TLDR: We are not epistemically positioned to make permanent value choices, so the priority is preserving optionality and creating conditions for continued reflection.

Relevant writings: Will MacAskill’s “Viatopia”, Toby Ord’s book The Precipice (2020), Will Aldred’s “Long Reflection Reading List

A visual representation of this cluster created by DALL-E and Will Aldred.

The core ideas this cluster depends upon:

  • Epistemic humility about values. We don't know what the ideal future looks like, and history shows that depictions of utopia often look dystopian in retrospect. Moral attitudes change; what seemed obviously right a century ago now seems monstrous. Locking in current values, even ones we're confident about, risks catastrophic moral error at civilisational scale. We shouldn’t aim directly at a specific vision of “the good”.
  • Preserve optionality through intermediate states. Rather than specifying an end-state, aim for a "viatopia", a way station that is on-track to achieve near-best outcomes without committing to what those outcomes are. Maintain the capacity for course-correction, keep options open, and create conditions under which better decisions can be made later.

How do these ideas fit together?

  • The epistemic/axiological claim (we don't know enough) generates the strategic claim (don't commit yet).
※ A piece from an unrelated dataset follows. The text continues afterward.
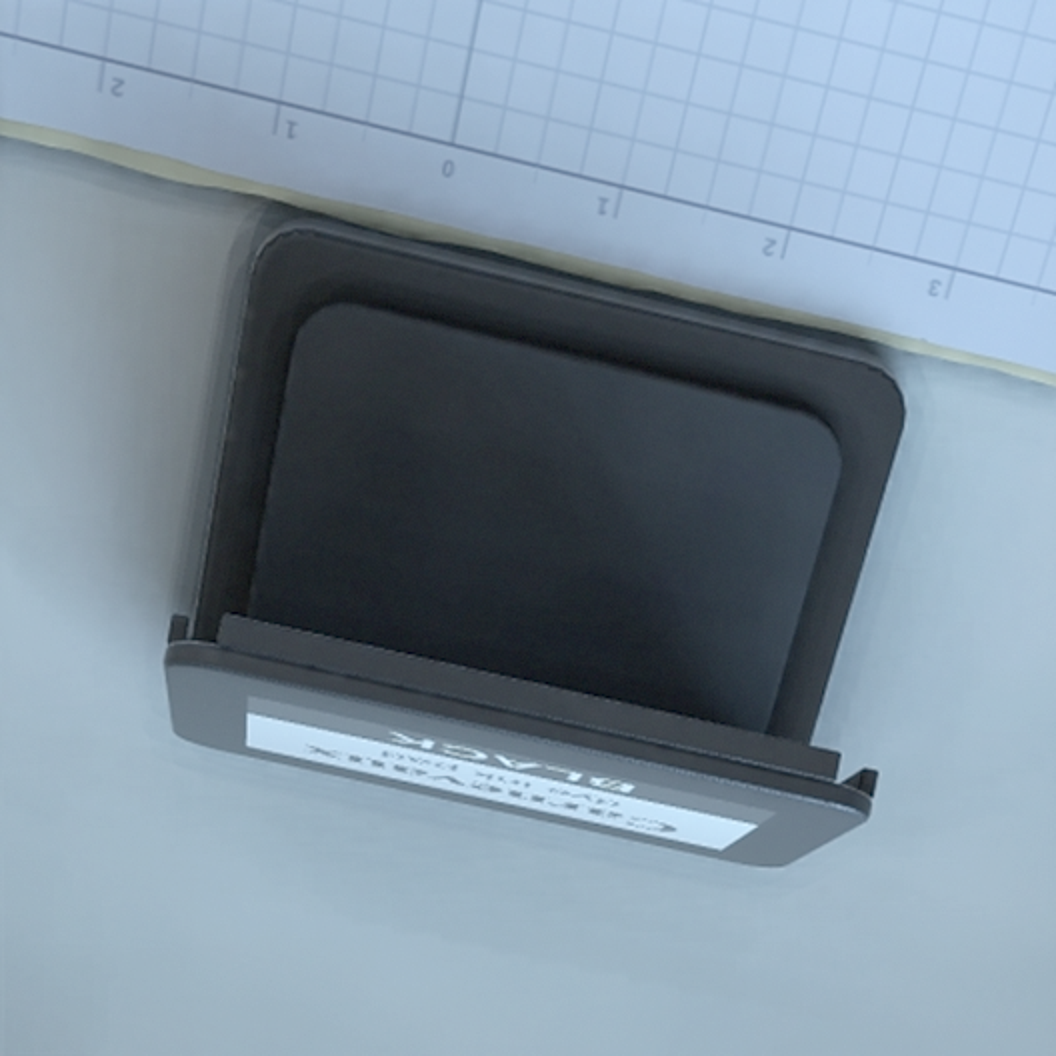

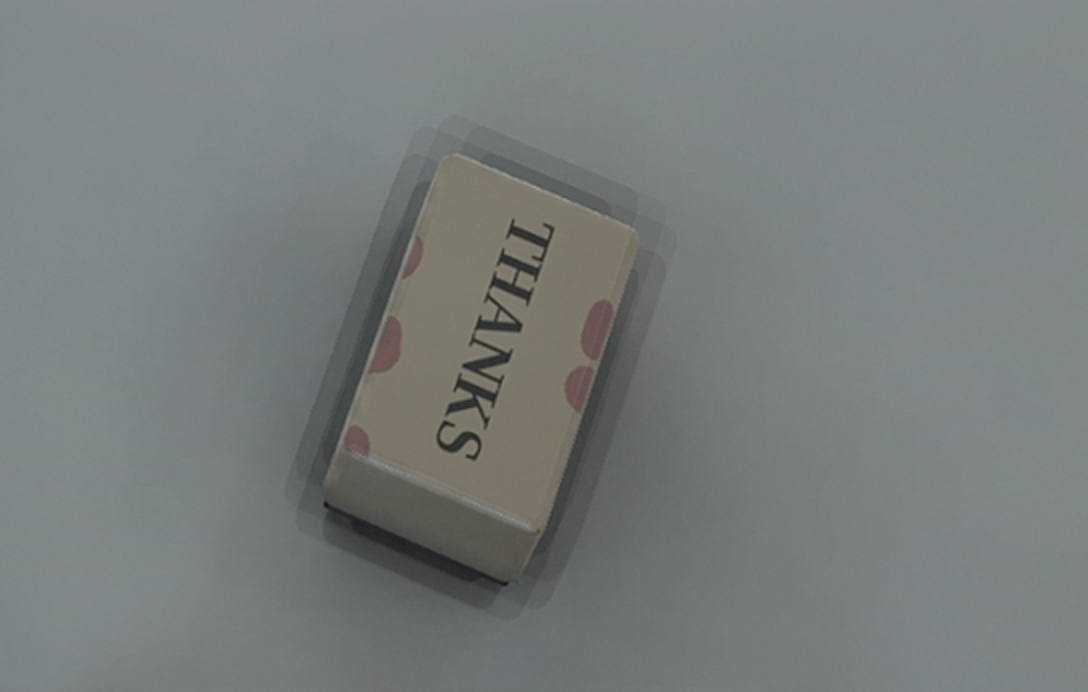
If we were confident about values, preserving optionality would be costly. Because we're not, optionality has high expected value.
  • Both viatopia and the long reflection are explicitly transitional: they're about getting to a position from which good decisions can be made, not about specifying what those decisions should be. This distinguishes them from visions that make positive claims about what flourishing looks like as an end state.
  • The approach is designed to be a convergent goal across value systems. Different ethical and political views can agree that "don't lock in prematurely" and "achieve existential security first" are good, even if they disagree about everything else. It's meant to allow coordination without requiring consensus on object-level values.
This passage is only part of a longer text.